Thüringische Landeszeitung (Weimar)
Islamist soll an Biowaffe gearbeitet haben
In einer Wohnung in Köln findet die Polizei verdächtige Substanzen – die Bundesanwaltschaft schließt einen terroristischen Hintergrund nicht aus
Die Polizisten trugen Masken, Schutzwesten und schwere Bewaffnung, als sie in die Wohnung des jungen Mannes einrückten. In den Zimmern des Wohnblocks im Kölner Stadtteil Chorweiler entdeckten die Beamten Substanzen, die nun im Labor des Robert-Koch-Instituts liegen. Ein erster Verdacht: Der festgenommene 29-jährige Tatverdächtige habe mit Chemikalien und toxischen Stoffen experimentiert, um Rizin herzustellen. Wenige Milligramm davon könnten einen Menschen töten.
Nach Informationen dieser Redaktion sind an einem Gegenstand tatsächlich Spuren von Rizin gefunden worden, außerdem Bauteile zum Herstellen einer Sprengvorrichtung. Der Verdächtige wurde inzwischen über Sankt Augustin nach Karlsruhe ausgeflogen. Der Tunesier, der seit 2016 in Deutschland lebt, steht nun unter Terrorverdacht. Der Bundesgerichtshof erließ Haftbefehl.
Verfassungsschützer hatten den Tatverdächtigen im Blick. Von einem ausländischen Geheimdienst bekam die deutsche Sicherheitsbehörde laut Medienberichten zuvor einen Hinweis: Der junge Mann bestellte bei einem Online-Versandhaus rund 1000 Samen einer Pflanze, aus denen sich Rizin gewinnen lässt. Laut Staatsanwaltschaft haben die Ermittler eigene Erkenntnisse gesammelt, die einen terroristischen Hintergrund nicht ausschließen. „Spiegel Online“berichtet, dass Profile des Mannes in sozialen Netzwerken Rückschlüsse auf eine ideologische Nähe zur Terrormiliz „Islamischer Staat“(IS) zulassen.

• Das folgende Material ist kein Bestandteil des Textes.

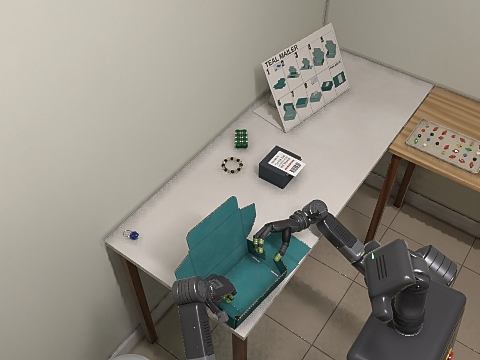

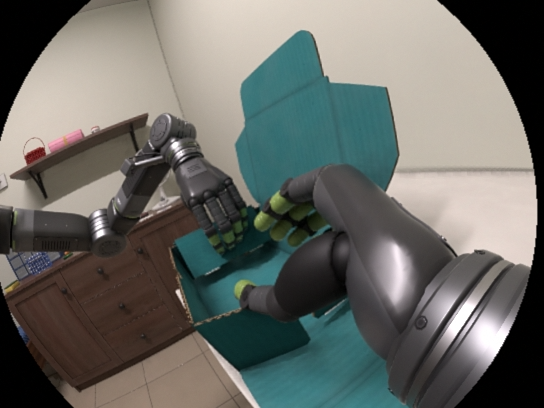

Ein ranghoher Ermittler aus Nordrhein-Westfalen berichtet dieser Redaktion, dass die mutmaßlich geplante Herstellung von Rizin durch den Tatverdächtigen in Köln klar die Handschrift von Al-Kaida trage. Die Terrorgruppe habe in Laboren im Jemen auch schon mit dem noch gefährlicheren Botulinum hantiert.
Wie weit war der junge Mann aus Tunesien, der mit einer deutschen Konvertitin und vier Kindern in Köln lebt, mit seinen Plänen? Das ist unklar. Ein Ermittler warnt: Der Mann müsse zur Herstellung derart toxischer Stoffe in eine Expertengruppe eingebunden gewesen sein. Laut Sicherheitskreisen soll eine erste Untersuchung des RobertKoch-Instituts ergeben haben, dass die gefundenen Stoffe und Chemikalien noch nicht den Status einer gefährlichen Biowaffe erreicht hatten.